In recent years, computational studies started analysing several aspects of News Media. The research community began developing models to extract and classify news articles in multiple dimensions: parallel news reports analysis, persuasion techniques detection, political leaning recognition and topic detection. While there is a lot of computational research on persuasion detection, we find that it has not been studied together with the other factors of parallel news reports, political leaning, and topics. This PhD analyses the use of language in parallel news articles to understand how persuasion changes across political leaning and topics. We use two methodologies in our work: (i) quantitative comparative analysis: we study one observed dimension across one or more partitioning variables; and (ii) classifier-based: we combine different variables as features for a classifier that needs to predict one additional variable. With these two methodologies, we analyse how persuasion changes across leanings and topics, and we see what is the effect of using persuasion and topics to predict the political leaning of news articles.
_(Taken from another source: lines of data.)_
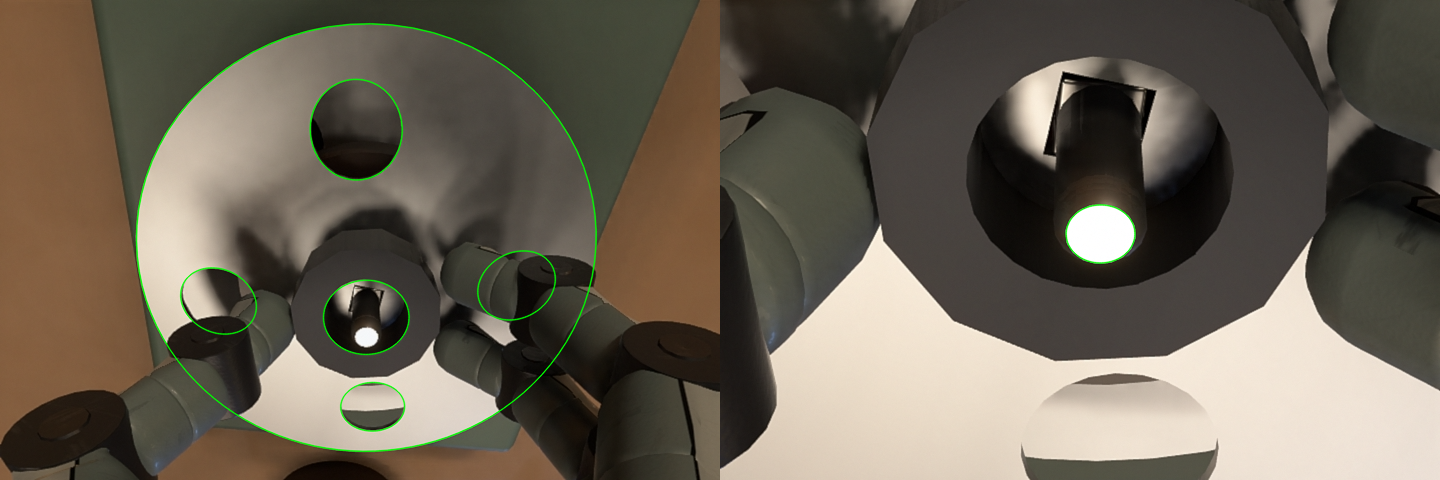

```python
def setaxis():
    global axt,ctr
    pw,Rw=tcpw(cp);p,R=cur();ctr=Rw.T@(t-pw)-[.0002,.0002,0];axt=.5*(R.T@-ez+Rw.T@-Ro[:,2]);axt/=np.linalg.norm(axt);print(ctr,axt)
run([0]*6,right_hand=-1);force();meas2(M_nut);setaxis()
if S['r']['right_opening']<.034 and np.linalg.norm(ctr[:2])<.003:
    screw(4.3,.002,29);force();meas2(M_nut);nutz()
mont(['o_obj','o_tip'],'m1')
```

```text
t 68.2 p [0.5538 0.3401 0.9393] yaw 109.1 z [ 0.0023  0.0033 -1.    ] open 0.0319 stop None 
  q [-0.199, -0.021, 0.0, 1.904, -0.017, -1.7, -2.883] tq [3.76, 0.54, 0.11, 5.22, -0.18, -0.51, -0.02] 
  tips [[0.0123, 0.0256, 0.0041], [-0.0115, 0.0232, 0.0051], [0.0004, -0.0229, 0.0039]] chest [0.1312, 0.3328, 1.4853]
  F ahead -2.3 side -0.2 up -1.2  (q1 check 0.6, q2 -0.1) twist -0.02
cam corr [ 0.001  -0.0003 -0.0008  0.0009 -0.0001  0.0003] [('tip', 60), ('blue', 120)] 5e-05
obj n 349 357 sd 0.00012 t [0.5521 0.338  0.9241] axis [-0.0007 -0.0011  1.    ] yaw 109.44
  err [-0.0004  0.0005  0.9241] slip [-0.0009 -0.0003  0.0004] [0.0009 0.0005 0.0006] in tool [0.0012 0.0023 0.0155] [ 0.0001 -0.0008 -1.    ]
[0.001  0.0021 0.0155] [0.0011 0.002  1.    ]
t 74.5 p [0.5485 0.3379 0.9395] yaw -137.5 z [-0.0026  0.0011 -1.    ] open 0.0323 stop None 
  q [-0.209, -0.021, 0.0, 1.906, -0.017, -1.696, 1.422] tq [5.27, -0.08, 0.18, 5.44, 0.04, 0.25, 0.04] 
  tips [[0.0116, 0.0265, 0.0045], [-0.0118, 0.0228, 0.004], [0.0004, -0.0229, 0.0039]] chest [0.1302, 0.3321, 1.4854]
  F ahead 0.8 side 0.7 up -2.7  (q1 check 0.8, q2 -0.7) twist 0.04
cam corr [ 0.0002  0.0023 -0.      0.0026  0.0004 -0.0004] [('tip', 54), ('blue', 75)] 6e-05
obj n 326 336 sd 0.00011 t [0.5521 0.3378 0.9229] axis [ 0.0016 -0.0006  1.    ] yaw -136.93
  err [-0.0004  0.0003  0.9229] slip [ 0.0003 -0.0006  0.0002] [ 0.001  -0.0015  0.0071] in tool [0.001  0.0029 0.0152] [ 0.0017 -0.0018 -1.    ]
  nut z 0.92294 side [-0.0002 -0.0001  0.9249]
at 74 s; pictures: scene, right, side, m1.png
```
Our work has three main contributions. (i) We improve the F1 of a political leaning classifier using the features of propaganda and topic. (ii) We discover that for specific topics, news sources use very different propaganda terms across the political spectrum, while still using the same techniques. (iii) We discover an imbalance in the standard datasets for propaganda detection, which raises questions about the generality of results in the literature. We believe that the results of this work can be useful both for computational researchers and users reading the news. For the first group, we emphasise the need to exploit the relationships discovered to improve models (using mixed features) and datasets (making them more representative of the news as a whole). For the second group, our work can be applied to build tools that would help the users compare how multiple articles use persuasion techniques differently on the same topic.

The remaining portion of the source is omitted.